Abstract: Self-binding in Bose-Bose mixtures has received lots of theoretical [1] and experimental [2] attention in the recent years, and a few studies also discussed Bose-Fermi droplets [3]. Fermi-Fermi mixtures with zero-range interspecies attraction, however, are not expected to display self-bound states, since the fermions of one species should overcome a strong Pauli pressure to bind the fermions of the other. This repulsion is, in fact, the fundamental mechanism that provides stability of Fermi mixtures along the BCS-BEC crossover, in which the dimers repel and do not form larger clusters [4]. In our work [5], we find that a 1D Fermi-Fermi mixture with sufficiently large mass imbalance can form a self-bound state in the thermodynamic limit. This result elaborates our previous few-body analyses [6], and is based on a mean-field theory in which the heavy fermions are described within the Thomas-Fermi approximation, which is exact in the limit of large mass ratios. We are also extending our theory towards the 2D case, which is complicated by the same scaling with length of the kinetic energy and of the interaction energy of the system [7]. Our work sets the basis for understanding liquid-like states in fermionic gases.
References
[1] D. S. Petrov, Quantum Mechanical Stabilization of a Collapsing Bose-Bose Mixture, Phys. Rev. Lett. 115, 155302 (2015).
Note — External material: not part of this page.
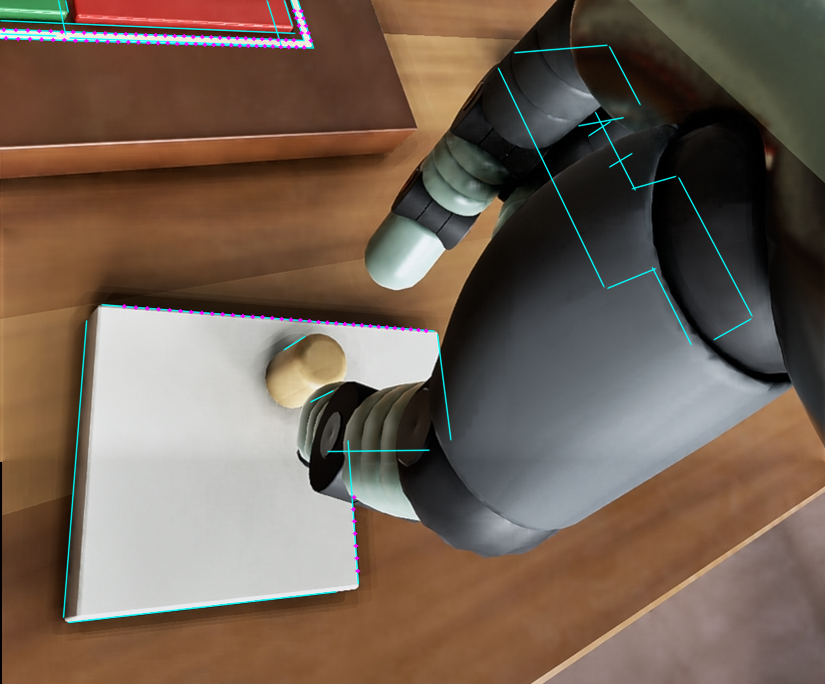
[2] C. R. Cabrera, et al., Quantum liquid droplets in a mixture of Bose-Einstein condensates, Science 359, 301 (2018).
[3] D. Rakshit, et al., Self-bound Bose–Fermi liquids in lower dimensions, New J. Phys. 21, 073027 (2019); T. Karpiuk, et al., Bistability of Bose–Fermi mixtures, New J. Phys. 22, 103025 (2020).
[4] D. S. Petrov, C. Salomon, and G. V. Shlyapnikov, Weakly bound dimers of fermionic atoms, Phys. Rev. Lett. 93, 090404 (2004).
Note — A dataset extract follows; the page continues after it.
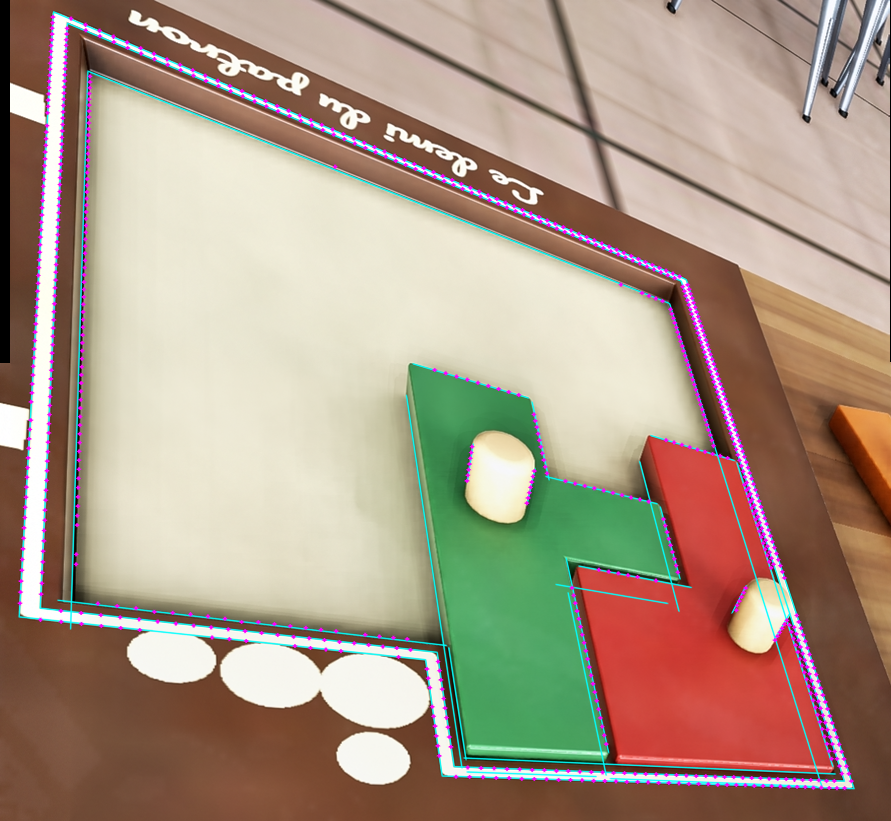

[5] J. Givois, A. Tononi, and D. S. Petrov, Self-binding of one-dimensional fermionic mixtures with zero-range interspecies attraction, arXiv:2207.04742 , accepted for publication on SciPost Physics.
[6] A. Tononi, J. Givois, and D. S. Petrov, Binding of heavy fermions by a single light atom in one dimension, Phys. Rev. A 106, L011302 (2022).
[7] J. Givois, A. Tononi and D. S. Petrov, in preparation (2023).